Pero los indígenas fueron empujados a la guerra sin alternativas. Y su respuesta ante la agresión fue de una naturaleza tal, que permite poner en la balanza a las dos sociedades que se enfrentaron después del 12 de octubre de 1.492.

Es muy conocida la respuesta de la tribu danwish al gobierno norteamericano, cuando les propusieron comprarle sus tierras en 1.885: “El Gran Jefe de Washington manda palabras: él desea comprar nuestra tierra... Esto es muy amable de su parte, ya que nosotros sabemos que él tiene muy poca necesidad de nuestra amistad. Pero nosotros tenemos en cuenta su oferta, porque sabemos que si no lo hacemos así, el hombre blanco vendrá con sus pistolas y tomará nuestra tierra... ¿Cómo se puede comprar o vender el cielo, el calor de la tierra? Esta idea es extraña para nosotros. Cada espina de brillante pino, cada orilla arenosa, cada zumbador insecto es sagrado en la memoria y en la experiencia de mi gente... Nosotros sabemos que el hombre blanco no entiende nuestras costumbres. Para él, un pedazo de tierra es igual a otro; porque él es un extraño que viene en la noche y toma de la tierra lo que necesita. La tierra no es su hermana, sino su enemigo, y cuando la ha conquistado, sigue adelante... Su apetito devorará la tierra y sólo dejará atrás un desierto. La vista de sus ciudades duele en los ojos del hombre pielroja. Pero, tal vez es porque el hombre pielroja es un salvaje y no entiende...”

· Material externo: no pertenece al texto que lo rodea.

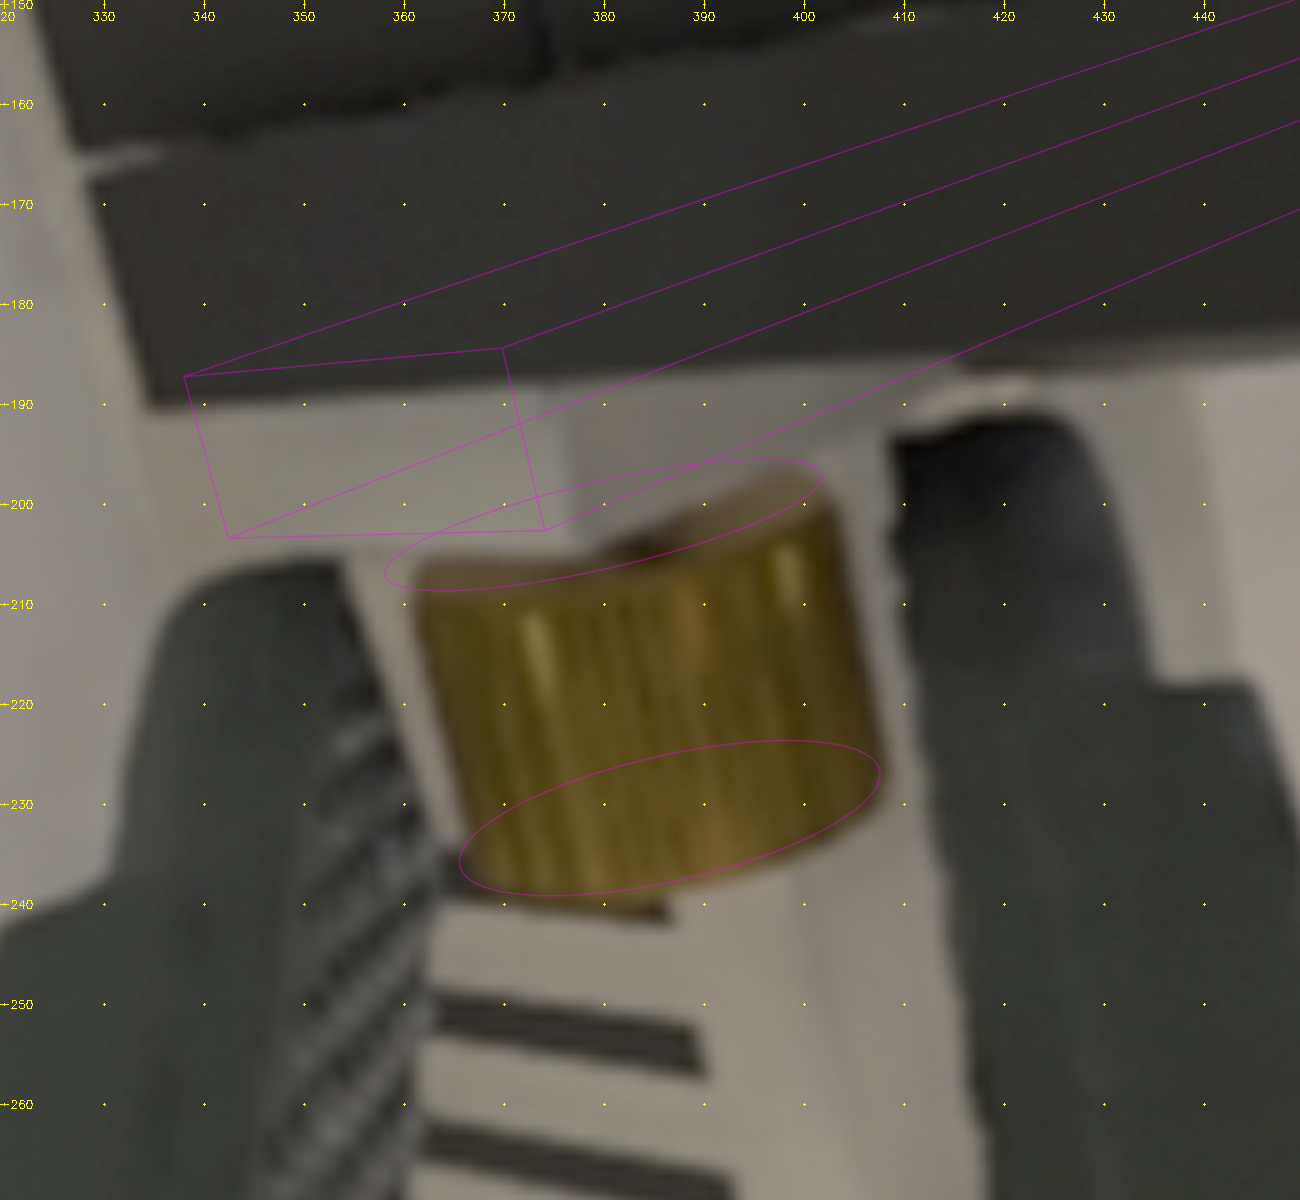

En Norteamérica tampoco quedó a salvo la reputación de Europa. Isaac Asimov, en una obra de divulgación de la historia norteamericana, pone de manifiesto las diferencias entre la conducta de los indígenas y la de sus conquistadores. Su testimonio merece transcribirse, pues proviene de un “blanco”: “Cuando los indios, acosados hasta la desesperación por las intrusiones, devolvían el golpe, lo hacían del único modo en que sabían luchar -con ataques repentinos-, y asesinaban o mutilaban a colonos, sin consideración de la edad o el sexo. Luego los blancos respondían con mucha mayor fuerza y superaban a los indios en matanzas y mutilaciones. Por supuesto, era la villanía de los indios la que provocaba la cólera de los blancos, mientras que los métodos de los blancos eran minimizados, si es que siquiera se los mencionaba”. De manera que los indios no habían desarrollado estrategias de guerra. ¿Por qué sería? Pero, la necesidad obliga, como dice un certero adagio. “José (un hijo de cristiano converso) mostró notables cualidades militares e hizo combatir a sus guerreros indios con la disciplina de soldados regulares. Consiguió resistir contra el ejército enemigo, pero comprendió que no lo podría lograr siempre. Con sólo setecientos guerreros, pudo abrirse camino a través de Wyoming y Montana, manteniendo la disciplina y tratando correctamente a todos los civiles blancos que encontró”. El balance, desde un punto de vista estrictamente humano (o deberíamos decir salvaje), favorece a los indígenas, y la historia no la escribieron ellos.

TOLERANCIA

He aquí la diferencia entre alevosía y dignidad, entre el Occidente cristiano y la América salvaje. Los indígenas nunca entendieron el ensañamiento con que los conquistadores se lanzaban contra sus pueblos. Una vez derrotados aceptaron gallardamente el dominio de sus vencedores. Aquellos extraños -pensarían- cuentan con la protección de dioses más poderosos que los nativos. “Lo incomprensible para los indios era la intolerancia de estas divinidades nuevas que exigían ser veneradas con exclusión de las demás”. Porque: “Una cosa sabemos que el hombre blanco puede descubrir algún día. Nuestro dios es el mismo Dios. Usted puede pensar ahora que es dueño de él, así como usted desea hacerse dueño de nuestra tierra. Pero usted no puede. Él es el Dios del hombre. Y su compasión es igual para el hombre blanco y el hombre pielroja”.
Pero el hombre blanco no descubrió nada, no aprendió la lección de tolerancia y convivencia de la sabiduría indígena, su soberbia era muy grande. Los europeos tenían a un John Locke, doctrinario de la tolerancia, pero no pudieron controlar la enorme carga patológica que los agobia, la alienación que desde siempre acompaña a la civilización occidental, y la descargaron con toda crueldad contra la América indígena. Por boca de Locke hablaban de tolerancia, pero “por sus hechos los conoceréis”. Los indígenas, en cambio, exhibieron una doctrina y una conducta tan hermosas, que de ellas fluye con naturalidad toda la fuerza poética que impregna la carta de los danwish.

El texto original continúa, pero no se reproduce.